Non-compliance with superannuation laws that insist that the art works be placed in storage has heavy penalties: tax benefits are withdrawn and art collectors would therefore be expected to pay 45% tax on the perceived value of the collection and forced to sell the works within five years heavily reducing the anticipated value of the works if retained for a longer period.

Although the current law no longer allows 5% of a collection owned by a fund (since 30 June 2011) to be on show in one’s home, funds that held artworks at 30 June 2011 have five years (to 30 June 2016) to comply with the new rules. For artworks purchased by a fund after 1 July 2011 it is an offence if the members of the fund or any related parties have any use of these pieces.

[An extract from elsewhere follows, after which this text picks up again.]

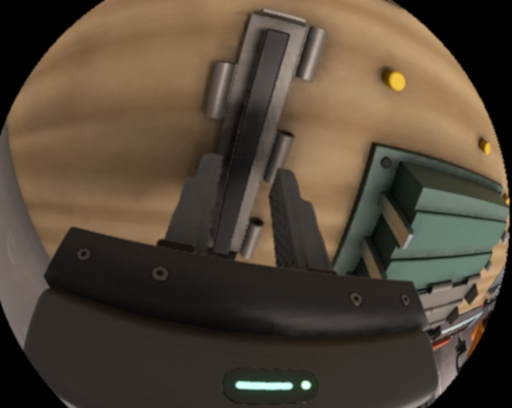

However this story has many possible happy endings for the art collector. Art must not be cast into the dark. There are other possibilities open to the art lover who wishes to indulge in his/her passion, accumulate superannuation funds and simultaneously enjoy continual public access to their artwork. The advantages need to be seen in terms of the expenses incurred. Superannuation rules have now added costs to the art investor in demanding annual evaluations by experts in the field. There is now also a requirement for artwork purchased after 1 July 2011 to be insured in the name of the fund within seven days of acquisition. And of course it has always been the case that art when sold from the fund required a market valuation.

On the other hand there is also the possibility of renting out the art in public buildings or allowing the artworks to be exhibited in public in other circumstances. It becomes therefore a choice for art collectors to either hide them away or bring them into the light.

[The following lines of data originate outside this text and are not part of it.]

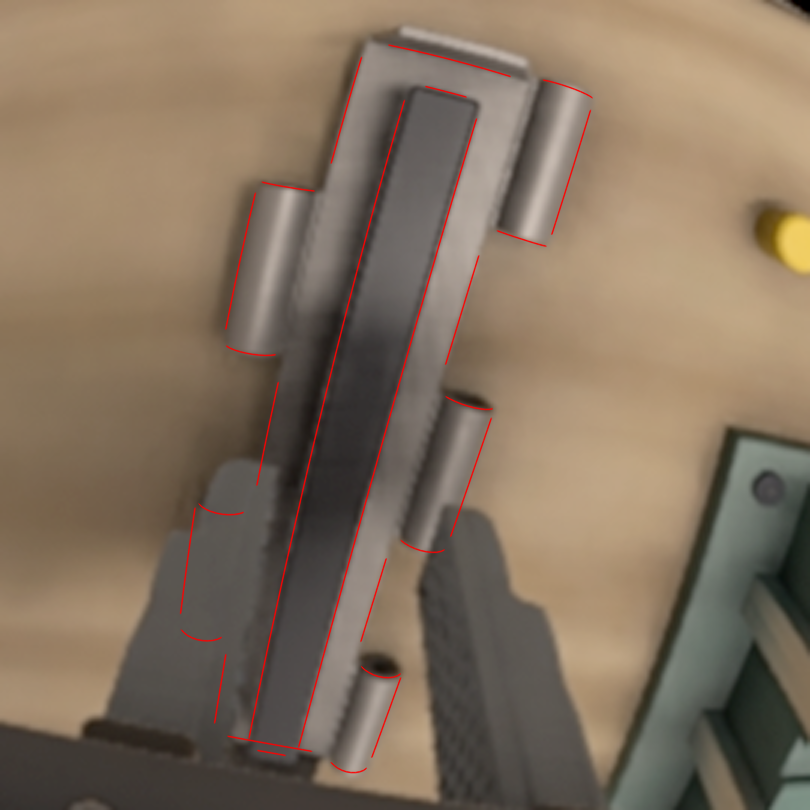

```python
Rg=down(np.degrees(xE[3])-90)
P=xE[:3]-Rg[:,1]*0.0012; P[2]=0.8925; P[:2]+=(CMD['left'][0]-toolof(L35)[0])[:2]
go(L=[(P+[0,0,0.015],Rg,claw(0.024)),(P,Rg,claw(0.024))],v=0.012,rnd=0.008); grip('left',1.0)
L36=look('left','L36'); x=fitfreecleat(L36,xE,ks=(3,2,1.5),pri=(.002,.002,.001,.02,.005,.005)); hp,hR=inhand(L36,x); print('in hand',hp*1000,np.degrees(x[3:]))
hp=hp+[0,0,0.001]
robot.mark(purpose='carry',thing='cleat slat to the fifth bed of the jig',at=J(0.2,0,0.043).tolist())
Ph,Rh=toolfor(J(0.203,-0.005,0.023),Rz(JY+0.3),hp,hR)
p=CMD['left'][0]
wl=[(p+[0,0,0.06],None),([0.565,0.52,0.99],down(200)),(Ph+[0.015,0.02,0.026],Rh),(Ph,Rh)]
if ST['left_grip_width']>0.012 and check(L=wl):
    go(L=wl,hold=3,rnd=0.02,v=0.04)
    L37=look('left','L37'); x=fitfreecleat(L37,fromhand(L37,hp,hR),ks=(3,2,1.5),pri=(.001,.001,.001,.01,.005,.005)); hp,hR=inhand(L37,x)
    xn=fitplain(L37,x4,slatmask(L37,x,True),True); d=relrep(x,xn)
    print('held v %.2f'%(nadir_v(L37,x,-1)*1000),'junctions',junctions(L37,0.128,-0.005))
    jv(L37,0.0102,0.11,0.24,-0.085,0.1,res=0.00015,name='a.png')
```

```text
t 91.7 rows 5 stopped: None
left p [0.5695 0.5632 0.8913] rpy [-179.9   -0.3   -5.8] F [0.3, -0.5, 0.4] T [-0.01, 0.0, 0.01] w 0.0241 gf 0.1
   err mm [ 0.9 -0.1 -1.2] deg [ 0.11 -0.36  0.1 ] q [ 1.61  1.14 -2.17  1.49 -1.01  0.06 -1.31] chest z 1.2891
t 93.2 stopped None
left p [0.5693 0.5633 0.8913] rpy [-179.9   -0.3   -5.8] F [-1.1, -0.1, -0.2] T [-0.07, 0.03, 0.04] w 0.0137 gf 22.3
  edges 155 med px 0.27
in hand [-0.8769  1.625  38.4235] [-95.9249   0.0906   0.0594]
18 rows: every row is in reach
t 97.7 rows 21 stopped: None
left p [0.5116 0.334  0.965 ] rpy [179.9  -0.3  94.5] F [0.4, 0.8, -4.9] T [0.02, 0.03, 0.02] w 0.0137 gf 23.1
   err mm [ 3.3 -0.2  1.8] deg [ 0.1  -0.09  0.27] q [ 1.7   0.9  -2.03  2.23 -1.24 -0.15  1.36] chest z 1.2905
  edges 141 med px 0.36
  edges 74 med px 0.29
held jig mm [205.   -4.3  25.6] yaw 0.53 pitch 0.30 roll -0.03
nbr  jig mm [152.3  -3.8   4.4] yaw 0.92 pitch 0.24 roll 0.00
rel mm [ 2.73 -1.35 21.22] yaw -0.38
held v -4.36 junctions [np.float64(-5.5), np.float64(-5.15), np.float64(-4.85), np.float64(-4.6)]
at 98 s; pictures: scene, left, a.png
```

Whether it can be claimed that investing in art is necessarily more profitable than investment in shares and property is problematic. Certainly there are many examples where this is the case. Investment by its nature is risky and is affected by the unknowable elements of global economics and levels of inflation, not to mention the question of the enduring popularity and/or acclaim for the works of particular artists or genre. There are careless investors in this area as there are in others, which is why choosing the right advisors is of paramount importance.

Collectors of art who choose to have Self Managed Super Funds do have choices, and it is to be hoped that one of these is not to ignore the loophole that allows precious artifacts to be seen either in public galleries as a community service, or as rentals which receive 6%-8% value of the art annually.